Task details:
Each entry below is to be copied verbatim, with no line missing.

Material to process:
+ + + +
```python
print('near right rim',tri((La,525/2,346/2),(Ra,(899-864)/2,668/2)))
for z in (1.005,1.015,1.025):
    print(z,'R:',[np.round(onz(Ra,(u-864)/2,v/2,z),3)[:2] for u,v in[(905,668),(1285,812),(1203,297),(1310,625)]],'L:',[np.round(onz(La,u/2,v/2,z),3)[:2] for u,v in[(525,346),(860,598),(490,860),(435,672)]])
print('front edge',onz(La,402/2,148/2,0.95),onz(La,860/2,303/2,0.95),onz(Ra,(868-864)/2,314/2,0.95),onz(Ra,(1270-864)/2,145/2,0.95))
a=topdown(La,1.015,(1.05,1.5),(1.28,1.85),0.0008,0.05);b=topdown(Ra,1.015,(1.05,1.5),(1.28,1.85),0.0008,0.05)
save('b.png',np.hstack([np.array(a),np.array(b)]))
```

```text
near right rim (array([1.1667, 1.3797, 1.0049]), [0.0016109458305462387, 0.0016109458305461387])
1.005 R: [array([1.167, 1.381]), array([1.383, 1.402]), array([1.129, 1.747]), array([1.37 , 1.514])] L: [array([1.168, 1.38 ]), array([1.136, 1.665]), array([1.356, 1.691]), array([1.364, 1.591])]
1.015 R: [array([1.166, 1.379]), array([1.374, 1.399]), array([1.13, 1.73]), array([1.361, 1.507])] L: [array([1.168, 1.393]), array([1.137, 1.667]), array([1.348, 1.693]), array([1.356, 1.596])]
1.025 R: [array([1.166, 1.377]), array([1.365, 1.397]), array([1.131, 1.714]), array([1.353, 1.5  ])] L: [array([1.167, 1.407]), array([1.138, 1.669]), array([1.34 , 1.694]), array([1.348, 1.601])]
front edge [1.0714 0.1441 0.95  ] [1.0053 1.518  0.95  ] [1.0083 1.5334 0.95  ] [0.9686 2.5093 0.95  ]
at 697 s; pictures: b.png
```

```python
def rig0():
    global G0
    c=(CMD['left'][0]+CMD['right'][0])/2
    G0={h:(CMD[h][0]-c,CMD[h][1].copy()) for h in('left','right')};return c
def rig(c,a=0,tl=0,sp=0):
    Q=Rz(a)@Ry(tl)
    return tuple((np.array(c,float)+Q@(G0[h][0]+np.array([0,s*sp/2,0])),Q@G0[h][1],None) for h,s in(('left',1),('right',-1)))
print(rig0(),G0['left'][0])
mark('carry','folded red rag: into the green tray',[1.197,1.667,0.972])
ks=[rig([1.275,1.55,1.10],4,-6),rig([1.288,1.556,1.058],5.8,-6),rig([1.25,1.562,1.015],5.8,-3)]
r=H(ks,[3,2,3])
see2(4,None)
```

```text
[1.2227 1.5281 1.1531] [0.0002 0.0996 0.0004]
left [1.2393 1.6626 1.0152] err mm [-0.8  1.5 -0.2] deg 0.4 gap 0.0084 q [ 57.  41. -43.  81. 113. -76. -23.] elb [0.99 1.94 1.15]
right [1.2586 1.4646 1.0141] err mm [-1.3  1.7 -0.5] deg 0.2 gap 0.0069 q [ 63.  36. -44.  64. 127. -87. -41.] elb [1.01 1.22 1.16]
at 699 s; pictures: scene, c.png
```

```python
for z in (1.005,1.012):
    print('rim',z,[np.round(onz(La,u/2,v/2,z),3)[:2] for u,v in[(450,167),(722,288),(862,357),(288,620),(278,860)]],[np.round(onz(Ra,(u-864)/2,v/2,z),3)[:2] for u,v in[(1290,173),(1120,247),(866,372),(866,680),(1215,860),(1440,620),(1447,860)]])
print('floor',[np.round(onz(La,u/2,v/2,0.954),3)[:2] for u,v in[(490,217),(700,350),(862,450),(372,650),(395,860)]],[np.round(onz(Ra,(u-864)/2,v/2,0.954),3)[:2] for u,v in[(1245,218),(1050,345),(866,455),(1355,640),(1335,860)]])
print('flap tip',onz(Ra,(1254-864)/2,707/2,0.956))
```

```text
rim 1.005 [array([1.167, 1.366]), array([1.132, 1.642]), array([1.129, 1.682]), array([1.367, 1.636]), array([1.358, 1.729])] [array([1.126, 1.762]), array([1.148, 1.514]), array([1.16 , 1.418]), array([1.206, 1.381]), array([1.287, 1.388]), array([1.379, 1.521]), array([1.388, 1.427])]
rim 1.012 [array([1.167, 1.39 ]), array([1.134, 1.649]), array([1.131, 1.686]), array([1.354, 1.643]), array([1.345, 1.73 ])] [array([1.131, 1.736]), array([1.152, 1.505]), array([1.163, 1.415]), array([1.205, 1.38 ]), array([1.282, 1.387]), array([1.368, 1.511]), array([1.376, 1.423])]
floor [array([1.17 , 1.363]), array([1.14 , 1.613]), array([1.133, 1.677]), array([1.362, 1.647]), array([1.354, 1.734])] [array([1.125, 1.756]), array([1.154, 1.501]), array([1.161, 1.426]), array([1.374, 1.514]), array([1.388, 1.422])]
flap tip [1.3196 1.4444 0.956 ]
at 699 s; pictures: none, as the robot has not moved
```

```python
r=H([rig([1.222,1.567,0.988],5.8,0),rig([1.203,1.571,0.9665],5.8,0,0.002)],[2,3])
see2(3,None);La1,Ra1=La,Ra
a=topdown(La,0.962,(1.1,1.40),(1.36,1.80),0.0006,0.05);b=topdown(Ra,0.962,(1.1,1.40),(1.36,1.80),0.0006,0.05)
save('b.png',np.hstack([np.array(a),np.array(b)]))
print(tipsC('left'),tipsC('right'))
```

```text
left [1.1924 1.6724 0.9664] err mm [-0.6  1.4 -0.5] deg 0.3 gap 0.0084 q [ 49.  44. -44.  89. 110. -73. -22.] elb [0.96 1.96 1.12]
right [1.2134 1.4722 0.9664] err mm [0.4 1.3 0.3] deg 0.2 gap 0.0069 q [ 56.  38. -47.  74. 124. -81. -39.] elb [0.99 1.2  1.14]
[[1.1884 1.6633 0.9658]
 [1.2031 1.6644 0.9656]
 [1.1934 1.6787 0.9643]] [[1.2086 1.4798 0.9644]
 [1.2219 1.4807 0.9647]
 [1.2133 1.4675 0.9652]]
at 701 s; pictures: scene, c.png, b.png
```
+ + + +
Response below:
```python
print('near right rim',tri((La,525/2,346/2),(Ra,(899-864)/2,668/2)))
for z in (1.005,1.015,1.025):
    print(z,'R:',[np.round(onz(Ra,(u-864)/2,v/2,z),3)[:2] for u,v in[(905,668),(1285,812),(1203,297),(1310,625)]],'L:',[np.round(onz(La,u/2,v/2,z),3)[:2] for u,v in[(525,346),(860,598),(490,860),(435,672)]])
print('front edge',onz(La,402/2,148/2,0.95),onz(La,860/2,303/2,0.95),onz(Ra,(868-864)/2,314/2,0.95),onz(Ra,(1270-864)/2,145/2,0.95))
a=topdown(La,1.015,(1.05,1.5),(1.28,1.85),0.0008,0.05);b=topdown(Ra,1.015,(1.05,1.5),(1.28,1.85),0.0008,0.05)
save('b.png',np.hstack([np.array(a),np.array(b)]))
```

```text
near right rim (array([1.1667, 1.3797, 1.0049]), [0.0016109458305462387, 0.0016109458305461387])
1.005 R: [array([1.167, 1.381]), array([1.383, 1.402]), array([1.129, 1.747]), array([1.37 , 1.514])] L: [array([1.168, 1.38 ]), array([1.136, 1.665]), array([1.356, 1.691]), array([1.364, 1.591])]
1.015 R: [array([1.166, 1.379]), array([1.374, 1.399]), array([1.13, 1.73]), array([1.361, 1.507])] L: [array([1.168, 1.393]), array([1.137, 1.667]), array([1.348, 1.693]), array([1.356, 1.596])]
1.025 R: [array([1.166, 1.377]), array([1.365, 1.397]), array([1.131, 1.714]), array([1.353, 1.5  ])] L: [array([1.167, 1.407]), array([1.138, 1.669]), array([1.34 , 1.694]), array([1.348, 1.601])]
front edge [1.0714 0.1441 0.95  ] [1.0053 1.518  0.95  ] [1.0083 1.5334 0.95  ] [0.9686 2.5093 0.95  ]
at 697 s; pictures: b.png
```

```python
def rig0():
    global G0
    c=(CMD['left'][0]+CMD['right'][0])/2
    G0={h:(CMD[h][0]-c,CMD[h][1].copy()) for h in('left','right')};return c
def rig(c,a=0,tl=0,sp=0):
    Q=Rz(a)@Ry(tl)
    return tuple((np.array(c,float)+Q@(G0[h][0]+np.array([0,s*sp/2,0])),Q@G0[h][1],None) for h,s in(('left',1),('right',-1)))
print(rig0(),G0['left'][0])
mark('carry','folded red rag: into the green tray',[1.197,1.667,0.972])
ks=[rig([1.275,1.55,1.10],4,-6),rig([1.288,1.556,1.058],5.8,-6),rig([1.25,1.562,1.015],5.8,-3)]
r=H(ks,[3,2,3])
see2(4,None)
```

```text
[1.2227 1.5281 1.1531] [0.0002 0.0996 0.0004]
left [1.2393 1.6626 1.0152] err mm [-0.8  1.5 -0.2] deg 0.4 gap 0.0084 q [ 57.  41. -43.  81. 113. -76. -23.] elb [0.99 1.94 1.15]
right [1.2586 1.4646 1.0141] err mm [-1.3  1.7 -0.5] deg 0.2 gap 0.0069 q [ 63.  36. -44.  64. 127. -87. -41.] elb [1.01 1.22 1.16]
at 699 s; pictures: scene, c.png
```

```python
for z in (1.005,1.012):
    print('rim',z,[np.round(onz(La,u/2,v/2,z),3)[:2] for u,v in[(450,167),(722,288),(862,357),(288,620),(278,860)]],[np.round(onz(Ra,(u-864)/2,v/2,z),3)[:2] for u,v in[(1290,173),(1120,247),(866,372),(866,680),(1215,860),(1440,620),(1447,860)]])
print('floor',[np.round(onz(La,u/2,v/2,0.954),3)[:2] for u,v in[(490,217),(700,350),(862,450),(372,650),(395,860)]],[np.round(onz(Ra,(u-864)/2,v/2,0.954),3)[:2] for u,v in[(1245,218),(1050,345),(866,455),(1355,640),(1335,860)]])
print('flap tip',onz(Ra,(1254-864)/2,707/2,0.956))
```

```text
rim 1.005 [array([1.167, 1.366]), array([1.132, 1.642]), array([1.129, 1.682]), array([1.367, 1.636]), array([1.358, 1.729])] [array([1.126, 1.762]), array([1.148, 1.514]), array([1.16 , 1.418]), array([1.206, 1.381]), array([1.287, 1.388]), array([1.379, 1.521]), array([1.388, 1.427])]
rim 1.012 [array([1.167, 1.39 ]), array([1.134, 1.649]), array([1.131, 1.686]), array([1.354, 1.643]), array([1.345, 1.73 ])] [array([1.131, 1.736]), array([1.152, 1.505]), array([1.163, 1.415]), array([1.205, 1.38 ]), array([1.282, 1.387]), array([1.368, 1.511]), array([1.376, 1.423])]
floor [array([1.17 , 1.363]), array([1.14 , 1.613]), array([1.133, 1.677]), array([1.362, 1.647]), array([1.354, 1.734])] [array([1.125, 1.756]), array([1.154, 1.501]), array([1.161, 1.426]), array([1.374, 1.514]), array([1.388, 1.422])]
flap tip [1.3196 1.4444 0.956 ]
at 699 s; pictures: none, as the robot has not moved
```

```python
r=H([rig([1.222,1.567,0.988],5.8,0),rig([1.203,1.571,0.9665],5.8,0,0.002)],[2,3])
see2(3,None);La1,Ra1=La,Ra
a=topdown(La,0.962,(1.1,1.40),(1.36,1.80),0.0006,0.05);b=topdown(Ra,0.962,(1.1,1.40),(1.36,1.80),0.0006,0.05)
save('b.png',np.hstack([np.array(a),np.array(b)]))
print(tipsC('left'),tipsC('right'))
```

```text
left [1.1924 1.6724 0.9664] err mm [-0.6  1.4 -0.5] deg 0.3 gap 0.0084 q [ 49.  44. -44.  89. 110. -73. -22.] elb [0.96 1.96 1.12]
right [1.2134 1.4722 0.9664] err mm [0.4 1.3 0.3] deg 0.2 gap 0.0069 q [ 56.  38. -47.  74. 124. -81. -39.] elb [0.99 1.2  1.14]
[[1.1884 1.6633 0.9658]
 [1.2031 1.6644 0.9656]
 [1.1934 1.6787 0.9643]] [[1.2086 1.4798 0.9644]
 [1.2219 1.4807 0.9647]
 [1.2133 1.4675 0.9652]]
at 701 s; pictures: scene, c.png, b.png
```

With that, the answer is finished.